It’s possible some of us may owe J-Vicious an apology.
I’m not…entirely comfortable with the idea of apologizing to J-V.
But I’m also an upstanding person. Who can admit when she was wrong.
Fall Risk and I volunteered for Ironman registration day again this year.
Picked one of those all day 8 hour work hours volunteer shifts. Like the dumbasses we are.
Because we’re committed to our community.
Fall Risk and I were very clear going in. That we would not be working the iPads again this year. It was way too stressful.
But we also all know me. And how much I like to know things. And how much I like for other people to know I know things.
So as the lady was demonstrating how to use the iPads. And asking for volunteers. Fall Risk and I looked around at the demographic surrounding us. Retirees…
I was physically uncomfortable not walking over and picking up an iPad. And announcing to everyone that I would be handling registration. And everyone else could go do lesser jobs. I’ve got this.
But Fall Risk was prepared. To muzzle me if she had to.
So she just sort of ushered me over to the swag table. Where all we would have to do was hand people bags. Of swag.
And then she left me. To guard our station. While she went off to find the port a potties.
Which is when people started to surround me.
Just dozens of volunteers. In green shirts. Trying to takeover our station.
You have to come back.
They all want to work this station.
They’re standing very close to me.
Captain Chris is telling everyone to work this station.
They have me surrounded.
Some dude just sat in your chair.
I’m about to go home.
I can’t do this.
“My god, just tell them you have it covered!”
I cant…I’m gonna go get an iPad.
But she’s stronger than me.
So she came back.
And reclaimed her chair.
And the swag bag station.
Which is when Captain came over and tried to train us. On how to hand out bags…
“Ok. So do y’all understand what you need to do here?”
I pick up this bag, and I…hand it to them…
“Yes. Very good.”
And then he started touching things. Trying to organize shit.
And I thought Fall Risk might smack his hand.
But he moved on. After he knocked an entire box of insoluble vitamin C containers over.
At one point. He started giving JJ stuff. Shirts. Hats. Finisher’s medals.
“But…I didn’t run the race.”
“But…it’s a finisher’s medal. I didn’t finish the race.”
“It doesn’t matter.”
“No. I think it actually does. And why are you putting the volunteers’ sandwiches out to just sit in the sun??”
“Because that’s what the lady in the maroon shirt told me to do.”
“You can’t put them in the sun. We’ll all die.”
And so, JJ is the Captain now. Which feels right.
And here’s what Fall Risk and I didn’t get to experience last year. While working the iPads.
Because the registration tent is set up in an assembly line fashion.

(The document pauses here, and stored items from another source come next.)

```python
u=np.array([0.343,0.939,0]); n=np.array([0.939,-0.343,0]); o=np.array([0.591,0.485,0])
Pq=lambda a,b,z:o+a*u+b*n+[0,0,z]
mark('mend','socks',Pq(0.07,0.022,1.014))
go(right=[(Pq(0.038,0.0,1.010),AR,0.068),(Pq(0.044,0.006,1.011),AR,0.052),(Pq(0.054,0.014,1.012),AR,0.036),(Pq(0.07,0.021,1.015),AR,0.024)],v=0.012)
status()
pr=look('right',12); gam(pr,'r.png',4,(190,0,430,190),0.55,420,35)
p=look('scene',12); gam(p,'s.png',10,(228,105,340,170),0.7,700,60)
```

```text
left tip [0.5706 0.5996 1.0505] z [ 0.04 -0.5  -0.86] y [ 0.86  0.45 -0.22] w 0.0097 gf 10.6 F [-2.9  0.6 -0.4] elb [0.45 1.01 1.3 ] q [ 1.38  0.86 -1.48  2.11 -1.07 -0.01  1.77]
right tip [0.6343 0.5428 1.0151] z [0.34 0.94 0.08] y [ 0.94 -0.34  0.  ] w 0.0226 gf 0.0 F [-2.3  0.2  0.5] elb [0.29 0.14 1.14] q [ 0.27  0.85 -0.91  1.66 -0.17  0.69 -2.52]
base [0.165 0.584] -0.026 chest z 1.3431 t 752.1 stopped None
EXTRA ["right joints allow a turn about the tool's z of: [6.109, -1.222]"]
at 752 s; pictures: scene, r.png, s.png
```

You get your timing chip. Then you go to the next tables and get your bib number. From the iPad people.
Then you come to Fall Risk and me to get your swag bag.
Then you move on down the line to the next… station…
After an hour of having to aggressively lay across the table to shove a bag at someone. Before they skipped our station entirely. And answering questions like, “So, is this everything?” or “Where do I go next?”
Literally two steps forward. To that table piled with race shirts. Right…in front of you. That’s where you go next.
“Where do I get my bus time?”
That’s two stations down. Listen. Just Focus. Just take this bag that I’ve been holding out to you for two minutes while you look confused. And move to the next. fucking. station.
Yesterday was arm day. And I’m tired.
The I turned to Fall Risk.
I think we owe J-Vicious an apology.
“I definitely do not owe him anything.”
But we made so much fun of him over the stations, and now…
And about the time I was preparing to suck up my pride. And apologize to J-V. For both of us.
Rogue shows up. For her shift.
And promptly settles in next to some beautiful blonde extrovert.
And not next to us.
Where she belongs.
And since she kept her back to us. As they chatted animatedly and smiled and laughed…
Fall Risk and I had to take to the messenger group. To try to get her back into her place.
It got a little aggressive at one point.
I may have thrown the phrase “fucking whore” around.
That was over the top.
I didn’t mean that.
I just…my insecurities lead to jealousy.
I probably need some counseling for that.
Which is the point where Rogue finally extracted herself from the blonde. And made her way back to us. And explained that blondie is a therapist. And she was trying to hook Fall Risk and I up.
No no, I do need that.
She’s probably very nice.
Don’t ever leave me.
She didn’t see the “fucking whore” comment, did she?
But also. We already have a therapist.
We don’t need another one. In our friend group.
So today I have to go over to Ironman Village.
And hide behind the boxes of Vitamin C.
And monitor Rogue.
To make sure she’s not chatting up blondie.
Or some other beautiful woman. Who has her shit way more together than Fall Risk and me.
And also to make sure the athletes understand that they have to just move to the next fucking station.
Seriously. How are y’all gonna navigate through the streets of Roanoke if you can’t even navigate a fucking assembly line???